In 2024, the company plans investment volumes that exceed the average of previous years. Investments will be made on a program-by-program basis, according to need, capacity and prospects. Inventories will be lower than in the previous year. The volume of receivables will be higher due to higher sales. In 2024, Cinkarna will gradually start to use external funding for key investment projects. Overall, the company expects for 2024 to be at a similar operating level to that in 2023.
Cinkarna Celje 2023 estimate and 2024 plan key performance indicators
wdt_ID | Name of item | 2023 Estimate | 2024 Plan |
---|---|---|---|
1 | Revenue (EUR) | 170733270 | 186624080 |
2 | EBITDA (EUR) | 16984070 | 19026810 |
3 | Net profit (EUR) | 5045530 | 4035020 |
4 | Investments (EUR) | 16259420 | 19798950 |
5 | EBITDA margin (%) | 9,9% | 10% |
6 | Net profit margin (%) | 3% | 2,2% |
7 | Return on equity (%) | 2,1% | 2% |
8 | Return on assets (%) | 1,8% | 1,7% |
Source: Cinkarna Celje, InterCapital Research
Besides all the aforementioned, Cinkarna also published its 2024 – 2028 development strategy.
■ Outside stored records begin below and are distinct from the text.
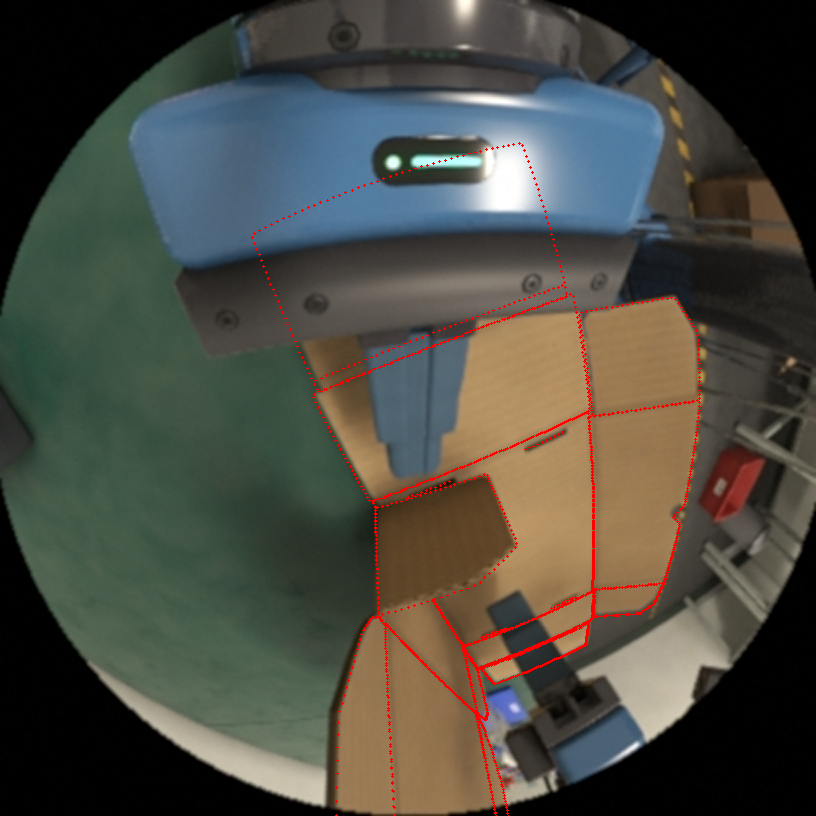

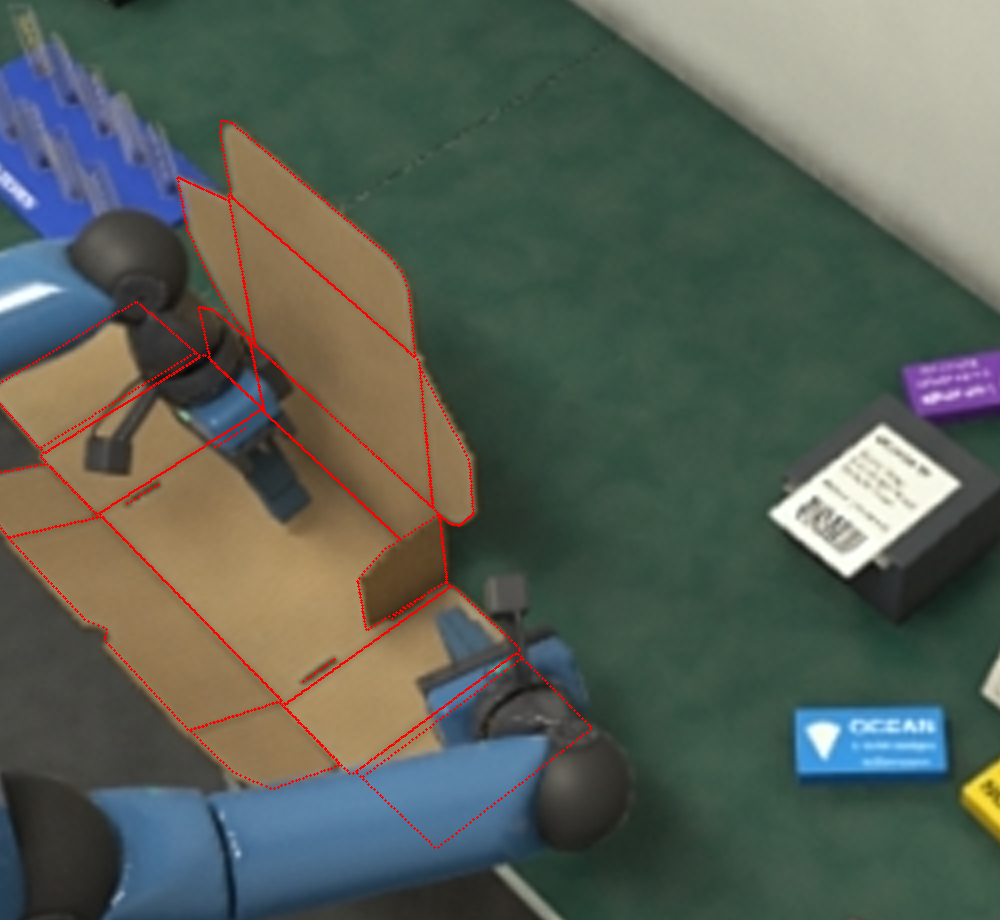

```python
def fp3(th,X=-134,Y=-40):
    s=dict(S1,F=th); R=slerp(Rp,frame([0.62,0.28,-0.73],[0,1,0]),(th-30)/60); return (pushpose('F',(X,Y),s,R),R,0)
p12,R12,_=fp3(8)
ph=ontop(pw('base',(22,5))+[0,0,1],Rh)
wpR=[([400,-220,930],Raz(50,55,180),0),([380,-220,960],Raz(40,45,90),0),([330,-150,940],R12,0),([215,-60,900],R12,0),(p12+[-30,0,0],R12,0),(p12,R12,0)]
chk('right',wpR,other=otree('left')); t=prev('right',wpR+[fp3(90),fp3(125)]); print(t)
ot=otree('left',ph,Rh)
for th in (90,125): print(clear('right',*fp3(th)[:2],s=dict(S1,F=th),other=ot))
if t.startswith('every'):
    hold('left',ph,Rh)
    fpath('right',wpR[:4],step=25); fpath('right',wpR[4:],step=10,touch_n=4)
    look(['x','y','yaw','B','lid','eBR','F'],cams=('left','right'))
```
In the strategy, it is emphasized that the main focus will remain on European markets. Mainly, the company’s presence will be strengthened in a key strategic business area – Titanium Dioxide. Further optimization of the staffing structure is foreseen through the redeployment and recruitment of new young and technically qualified staff. Investment in development, training and further improvement of the working environment for employees will also continue.
The new five-year strategic period 2024-2028, which takes into account the 2028 cycle peak, has the following strategic objectives:
• average sales revenues of € 228.9 million,
• average EBITDA of € 36.9 million,
• average net profit of € 16.8 million.
The dividend policy will be stable. 50% of net profit will be paid as dividends.